I spent time yesterday with some of the Network Rail National Level Crossing Team as they hosted an ‘away day’ with their newly appointed Route Level Crossing Managers (RLCMs). There were 8 of the 10 routes represented there.
All of these are experienced Network Rail operational people, in fact Darren Furness from the National Team said that there was 91 years of level crossing experience in the room!
I had been asked to speak and, of course, tailored my talk to the audience, focussing this time on the real risk at level crossings and giving more emphasis than usual to the memo that been sent by the equivalent of a Level Crossing Manager of the day to the Route Production Manager. That memo, written a couple of years before, was not acted upon at the time but if it had, and the risk at Elsenham realised, then Olivia and Charlie would not be dead. Just installing a ticket machine on the other platform, a practical risk reduction solution which the writer suggested, would have avoided them having to cross the tracks in the first place. I asked these new Route Level Crossing Managers not to ignore the feedback they get from their teams and to help them to understand that risk management is not just about the dry quantitative stuff that comes out of their risk modelling software, but about real people – some of who will be disabled, deaf, old and slow, children – or worse – groups of children, people distracted by their phone or music player, or just plain tired.
Unless all level crossings are closed, which is not going to happen, there will always be accidents because people do and always will make mistakes. But what I want for these route-based level crossing management teams when they hear of an accident on their route, is to know with confidence that the risks had been properly assessed they that they had organised the correct level of protection there. I want there to be transparency – I don’t want to hear of them defending their lack of action on a risk score equating to 1 fatality in 44,000 years! I want them to really appreciate the responsibility that their roles carry and to go home at night knowing that they are doing the best possible job. A job that can really make a difference to the safety of the public.
The judge’s comments at the end of the Elsenham court case summed up Network Rail’s failures as systemic, rather than operational. I want to feel confident that the changes that National Level Crossing Team are driving through, with the Chief Executive’s support, are being acted upon at route level, and that behaviours will really begin to change.
One of the people introduced himself as a colleague of the assessor who completed the inaccurate (very low scored) risk assessment at Elsenham. I am told she was badly affected by the deaths of Olivia and Charlie and as a mother herself am sure she understands the devastating impact that the loss of our daughters has had on me and Charlie’s mother, in particular. This lady no longer works in risk management but she understands the huge responsibility that the role holds. I don’t blame her or hold her responsible for what happened. She was new to the job and probably hadn’t been trained properly, a result of the systemic failings. Her manager signed off her work, but it was clearly more of a tick box exercise to say that the assessments had been done than a real review of the risks, or a check of the work undertaken by a new assessor. That was over seven years ago.

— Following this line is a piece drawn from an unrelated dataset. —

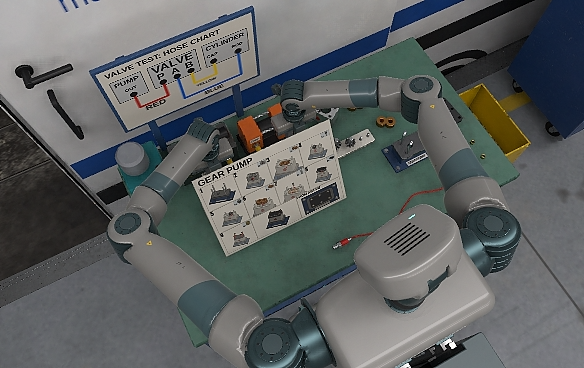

What concerns me more is the RAIB report into the accident at Kings Mill just last May. This indicates that the lessons from Elsenham are still not being learned and shoddy attitudes to risk still exist on the ground. That has got to change.
The writer of the Elsenham memo, which described in such chillingly accurate detail the accident that would occur, has since retired. But the person who received the memo is now a Route Managing Director! I can only hope that their conscience was pricked sufficiently when the ORR investigators turned up to ask why it had not been acted upon, and that has brought about a change in behaviour that will now be driven down through the route organisations as these teams are finally put in place.